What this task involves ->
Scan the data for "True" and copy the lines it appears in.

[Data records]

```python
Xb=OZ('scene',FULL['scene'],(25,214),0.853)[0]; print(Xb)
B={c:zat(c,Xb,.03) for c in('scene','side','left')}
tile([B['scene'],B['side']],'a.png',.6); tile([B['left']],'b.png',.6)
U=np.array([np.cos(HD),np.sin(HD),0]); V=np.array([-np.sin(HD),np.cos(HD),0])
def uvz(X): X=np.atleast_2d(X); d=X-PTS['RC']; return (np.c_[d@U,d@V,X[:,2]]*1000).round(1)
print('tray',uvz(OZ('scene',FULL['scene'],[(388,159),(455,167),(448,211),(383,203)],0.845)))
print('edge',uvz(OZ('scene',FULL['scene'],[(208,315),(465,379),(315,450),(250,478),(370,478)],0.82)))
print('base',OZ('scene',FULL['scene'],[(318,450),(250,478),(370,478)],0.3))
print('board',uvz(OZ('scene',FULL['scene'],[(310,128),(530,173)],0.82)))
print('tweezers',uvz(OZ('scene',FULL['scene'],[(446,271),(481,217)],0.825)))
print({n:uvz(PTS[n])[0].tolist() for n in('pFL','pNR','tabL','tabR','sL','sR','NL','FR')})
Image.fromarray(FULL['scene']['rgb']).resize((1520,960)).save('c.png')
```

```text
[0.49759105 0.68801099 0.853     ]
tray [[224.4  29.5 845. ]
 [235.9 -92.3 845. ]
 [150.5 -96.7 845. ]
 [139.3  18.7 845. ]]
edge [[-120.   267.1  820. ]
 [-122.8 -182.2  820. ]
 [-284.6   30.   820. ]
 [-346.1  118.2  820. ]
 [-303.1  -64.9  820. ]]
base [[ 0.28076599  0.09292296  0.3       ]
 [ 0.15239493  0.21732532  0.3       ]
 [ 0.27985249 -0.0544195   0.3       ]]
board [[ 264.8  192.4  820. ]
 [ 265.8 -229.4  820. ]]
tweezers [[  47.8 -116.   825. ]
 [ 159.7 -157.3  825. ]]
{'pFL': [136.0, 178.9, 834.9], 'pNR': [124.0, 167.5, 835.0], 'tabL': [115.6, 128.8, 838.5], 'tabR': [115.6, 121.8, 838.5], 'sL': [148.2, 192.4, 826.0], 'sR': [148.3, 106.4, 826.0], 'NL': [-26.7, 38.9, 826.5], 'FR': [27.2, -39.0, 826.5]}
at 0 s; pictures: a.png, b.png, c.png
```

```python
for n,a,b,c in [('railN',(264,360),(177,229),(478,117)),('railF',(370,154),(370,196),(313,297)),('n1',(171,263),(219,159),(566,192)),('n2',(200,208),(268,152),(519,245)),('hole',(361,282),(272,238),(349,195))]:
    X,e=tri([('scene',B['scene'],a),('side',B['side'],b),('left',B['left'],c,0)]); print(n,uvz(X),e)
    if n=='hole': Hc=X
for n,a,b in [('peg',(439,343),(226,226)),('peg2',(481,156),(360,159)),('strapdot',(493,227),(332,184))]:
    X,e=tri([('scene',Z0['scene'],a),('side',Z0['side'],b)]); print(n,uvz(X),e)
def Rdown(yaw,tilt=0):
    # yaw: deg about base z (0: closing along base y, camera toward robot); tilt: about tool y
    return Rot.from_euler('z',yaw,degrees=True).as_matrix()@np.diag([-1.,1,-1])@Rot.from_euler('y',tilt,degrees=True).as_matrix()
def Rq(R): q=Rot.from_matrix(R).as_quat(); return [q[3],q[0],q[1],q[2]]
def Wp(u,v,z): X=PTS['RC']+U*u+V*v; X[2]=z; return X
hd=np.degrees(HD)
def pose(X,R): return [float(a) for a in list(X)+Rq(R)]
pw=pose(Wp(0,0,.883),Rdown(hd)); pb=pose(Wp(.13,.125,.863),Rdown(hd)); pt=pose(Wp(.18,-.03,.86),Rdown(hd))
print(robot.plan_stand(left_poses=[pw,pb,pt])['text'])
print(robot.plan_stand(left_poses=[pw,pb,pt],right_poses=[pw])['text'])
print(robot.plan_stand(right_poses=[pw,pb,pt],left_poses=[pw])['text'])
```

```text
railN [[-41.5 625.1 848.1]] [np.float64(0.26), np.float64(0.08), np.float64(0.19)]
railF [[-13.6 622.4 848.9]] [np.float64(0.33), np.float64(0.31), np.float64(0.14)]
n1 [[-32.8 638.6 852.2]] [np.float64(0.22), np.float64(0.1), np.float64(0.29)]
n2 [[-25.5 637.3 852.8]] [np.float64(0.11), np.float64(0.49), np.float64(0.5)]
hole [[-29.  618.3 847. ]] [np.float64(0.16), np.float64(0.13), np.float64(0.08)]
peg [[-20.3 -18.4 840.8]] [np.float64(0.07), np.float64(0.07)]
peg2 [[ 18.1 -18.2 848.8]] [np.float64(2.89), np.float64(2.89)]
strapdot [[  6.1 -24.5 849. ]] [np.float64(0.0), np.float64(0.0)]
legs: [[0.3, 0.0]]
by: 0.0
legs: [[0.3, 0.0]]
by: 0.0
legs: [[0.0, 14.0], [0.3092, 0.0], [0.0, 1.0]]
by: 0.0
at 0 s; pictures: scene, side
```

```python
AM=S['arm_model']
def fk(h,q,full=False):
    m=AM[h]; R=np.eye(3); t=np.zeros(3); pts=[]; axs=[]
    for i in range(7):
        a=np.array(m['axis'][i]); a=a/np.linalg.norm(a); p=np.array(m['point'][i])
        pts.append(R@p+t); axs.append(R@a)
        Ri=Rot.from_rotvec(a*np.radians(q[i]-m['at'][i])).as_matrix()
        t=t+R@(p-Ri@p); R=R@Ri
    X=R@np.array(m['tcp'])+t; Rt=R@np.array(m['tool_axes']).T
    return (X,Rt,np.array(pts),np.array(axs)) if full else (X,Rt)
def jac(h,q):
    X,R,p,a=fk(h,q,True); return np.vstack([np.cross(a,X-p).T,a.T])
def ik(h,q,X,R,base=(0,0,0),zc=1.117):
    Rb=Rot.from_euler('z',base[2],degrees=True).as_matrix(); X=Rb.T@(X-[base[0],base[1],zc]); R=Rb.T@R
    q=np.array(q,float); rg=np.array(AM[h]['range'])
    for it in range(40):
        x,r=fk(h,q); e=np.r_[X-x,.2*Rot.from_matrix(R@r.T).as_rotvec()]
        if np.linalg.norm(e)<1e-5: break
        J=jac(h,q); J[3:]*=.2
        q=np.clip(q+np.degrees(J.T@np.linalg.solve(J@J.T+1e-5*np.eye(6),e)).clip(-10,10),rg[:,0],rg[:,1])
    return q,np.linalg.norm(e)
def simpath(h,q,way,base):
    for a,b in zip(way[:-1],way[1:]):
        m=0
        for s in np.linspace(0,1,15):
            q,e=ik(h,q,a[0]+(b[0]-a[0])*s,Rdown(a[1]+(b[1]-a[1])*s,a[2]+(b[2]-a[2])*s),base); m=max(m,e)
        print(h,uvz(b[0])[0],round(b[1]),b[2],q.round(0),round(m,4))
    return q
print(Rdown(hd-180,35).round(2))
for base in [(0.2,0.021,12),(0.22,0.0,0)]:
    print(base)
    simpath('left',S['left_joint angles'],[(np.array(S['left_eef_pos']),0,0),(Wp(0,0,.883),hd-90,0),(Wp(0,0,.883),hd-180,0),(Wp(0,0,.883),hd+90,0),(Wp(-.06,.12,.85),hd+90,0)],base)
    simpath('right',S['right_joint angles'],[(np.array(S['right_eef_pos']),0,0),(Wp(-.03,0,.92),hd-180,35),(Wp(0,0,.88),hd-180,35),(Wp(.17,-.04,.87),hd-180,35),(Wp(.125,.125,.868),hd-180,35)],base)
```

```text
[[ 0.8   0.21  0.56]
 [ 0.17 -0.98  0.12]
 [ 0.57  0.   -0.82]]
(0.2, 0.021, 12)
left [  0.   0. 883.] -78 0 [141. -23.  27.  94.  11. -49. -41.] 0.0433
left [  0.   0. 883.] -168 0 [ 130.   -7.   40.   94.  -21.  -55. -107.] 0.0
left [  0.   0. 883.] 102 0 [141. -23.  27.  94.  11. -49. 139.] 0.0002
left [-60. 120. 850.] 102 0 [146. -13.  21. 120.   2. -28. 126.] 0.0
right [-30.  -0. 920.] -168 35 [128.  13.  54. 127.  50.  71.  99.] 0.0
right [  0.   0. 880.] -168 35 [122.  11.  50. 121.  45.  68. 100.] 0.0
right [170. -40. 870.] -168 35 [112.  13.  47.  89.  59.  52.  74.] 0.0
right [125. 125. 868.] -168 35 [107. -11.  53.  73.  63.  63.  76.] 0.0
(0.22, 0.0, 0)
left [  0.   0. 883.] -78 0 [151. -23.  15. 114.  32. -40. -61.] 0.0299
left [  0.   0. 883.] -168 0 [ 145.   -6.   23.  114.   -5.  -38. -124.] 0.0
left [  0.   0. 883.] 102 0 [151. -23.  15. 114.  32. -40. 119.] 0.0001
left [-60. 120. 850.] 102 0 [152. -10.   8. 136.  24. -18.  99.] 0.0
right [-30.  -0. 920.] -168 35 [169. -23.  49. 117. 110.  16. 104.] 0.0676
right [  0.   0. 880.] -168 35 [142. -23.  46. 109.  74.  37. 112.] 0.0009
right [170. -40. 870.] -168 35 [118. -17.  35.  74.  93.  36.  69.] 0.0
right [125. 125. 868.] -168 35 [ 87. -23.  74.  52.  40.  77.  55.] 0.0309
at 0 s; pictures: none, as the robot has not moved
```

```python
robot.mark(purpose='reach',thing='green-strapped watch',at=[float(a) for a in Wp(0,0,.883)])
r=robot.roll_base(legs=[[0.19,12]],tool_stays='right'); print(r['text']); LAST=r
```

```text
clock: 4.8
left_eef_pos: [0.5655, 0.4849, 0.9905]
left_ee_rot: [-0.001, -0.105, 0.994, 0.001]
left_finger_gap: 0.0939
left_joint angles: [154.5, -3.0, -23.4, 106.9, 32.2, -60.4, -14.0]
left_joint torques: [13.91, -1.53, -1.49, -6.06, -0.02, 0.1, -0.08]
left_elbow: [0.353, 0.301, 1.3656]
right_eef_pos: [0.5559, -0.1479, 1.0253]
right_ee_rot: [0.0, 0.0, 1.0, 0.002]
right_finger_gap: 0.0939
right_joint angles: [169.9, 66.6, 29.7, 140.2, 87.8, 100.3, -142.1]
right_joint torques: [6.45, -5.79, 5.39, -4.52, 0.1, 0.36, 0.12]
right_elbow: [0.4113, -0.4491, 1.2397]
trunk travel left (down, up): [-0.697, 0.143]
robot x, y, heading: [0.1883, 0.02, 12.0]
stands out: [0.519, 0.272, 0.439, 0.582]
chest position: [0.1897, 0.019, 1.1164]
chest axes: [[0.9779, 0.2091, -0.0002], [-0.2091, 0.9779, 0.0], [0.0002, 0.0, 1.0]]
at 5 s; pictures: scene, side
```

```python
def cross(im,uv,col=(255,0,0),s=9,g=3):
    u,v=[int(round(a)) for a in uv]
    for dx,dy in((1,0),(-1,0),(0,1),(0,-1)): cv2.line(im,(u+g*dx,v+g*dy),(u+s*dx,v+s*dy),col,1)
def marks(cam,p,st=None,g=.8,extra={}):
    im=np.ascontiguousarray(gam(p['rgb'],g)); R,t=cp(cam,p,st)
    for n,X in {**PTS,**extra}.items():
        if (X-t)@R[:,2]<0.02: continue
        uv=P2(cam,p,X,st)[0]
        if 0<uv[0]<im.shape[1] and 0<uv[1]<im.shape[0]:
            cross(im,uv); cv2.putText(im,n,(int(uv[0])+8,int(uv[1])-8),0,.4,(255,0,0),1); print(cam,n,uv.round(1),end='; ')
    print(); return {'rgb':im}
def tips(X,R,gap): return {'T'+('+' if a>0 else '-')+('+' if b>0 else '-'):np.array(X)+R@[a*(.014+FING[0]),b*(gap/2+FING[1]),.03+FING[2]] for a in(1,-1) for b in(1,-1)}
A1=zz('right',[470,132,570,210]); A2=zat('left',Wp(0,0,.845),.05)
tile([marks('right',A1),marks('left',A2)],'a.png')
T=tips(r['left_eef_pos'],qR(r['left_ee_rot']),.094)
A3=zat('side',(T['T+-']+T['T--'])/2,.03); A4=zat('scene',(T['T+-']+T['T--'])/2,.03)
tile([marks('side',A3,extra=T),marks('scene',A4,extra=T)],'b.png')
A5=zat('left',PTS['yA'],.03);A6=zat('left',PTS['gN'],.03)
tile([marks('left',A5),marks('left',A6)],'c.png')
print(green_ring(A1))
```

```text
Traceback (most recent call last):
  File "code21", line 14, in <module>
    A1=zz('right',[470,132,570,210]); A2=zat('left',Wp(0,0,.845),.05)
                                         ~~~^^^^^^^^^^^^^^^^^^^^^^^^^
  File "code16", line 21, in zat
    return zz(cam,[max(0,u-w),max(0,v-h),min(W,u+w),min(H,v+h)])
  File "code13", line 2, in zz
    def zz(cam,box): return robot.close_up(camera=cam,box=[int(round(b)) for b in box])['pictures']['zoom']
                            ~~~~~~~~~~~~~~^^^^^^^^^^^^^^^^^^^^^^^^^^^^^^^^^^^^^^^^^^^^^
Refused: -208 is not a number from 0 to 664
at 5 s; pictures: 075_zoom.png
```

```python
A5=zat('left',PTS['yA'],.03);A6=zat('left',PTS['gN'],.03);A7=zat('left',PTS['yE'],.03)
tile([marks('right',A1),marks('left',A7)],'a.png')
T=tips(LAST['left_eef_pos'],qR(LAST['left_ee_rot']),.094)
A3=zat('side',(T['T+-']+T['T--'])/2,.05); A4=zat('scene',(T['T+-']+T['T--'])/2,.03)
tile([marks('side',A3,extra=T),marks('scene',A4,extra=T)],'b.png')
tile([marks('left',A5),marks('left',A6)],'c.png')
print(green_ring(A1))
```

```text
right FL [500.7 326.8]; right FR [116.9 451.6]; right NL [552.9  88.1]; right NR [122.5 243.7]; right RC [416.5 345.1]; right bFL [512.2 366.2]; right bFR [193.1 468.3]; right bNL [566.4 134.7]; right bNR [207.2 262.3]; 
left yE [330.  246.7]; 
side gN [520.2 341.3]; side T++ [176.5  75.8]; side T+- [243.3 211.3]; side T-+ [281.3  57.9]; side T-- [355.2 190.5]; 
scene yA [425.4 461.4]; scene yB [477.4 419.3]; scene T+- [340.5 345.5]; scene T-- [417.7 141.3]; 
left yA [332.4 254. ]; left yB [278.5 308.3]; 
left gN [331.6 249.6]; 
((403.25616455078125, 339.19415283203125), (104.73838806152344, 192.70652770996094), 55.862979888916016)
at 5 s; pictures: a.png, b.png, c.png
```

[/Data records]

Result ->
    return Rot.from_euler('z',yaw,degrees=True).as_matrix()@np.diag([-1.,1,-1])@Rot.from_euler('y',tilt,degrees=True).as_matrix()
    X,R,p,a=fk(h,q,True); return np.vstack([np.cross(a,X-p).T,a.T])
    Rb=Rot.from_euler('z',base[2],degrees=True).as_matrix(); X=Rb.T@(X-[base[0],base[1],zc]); R=Rb.T@R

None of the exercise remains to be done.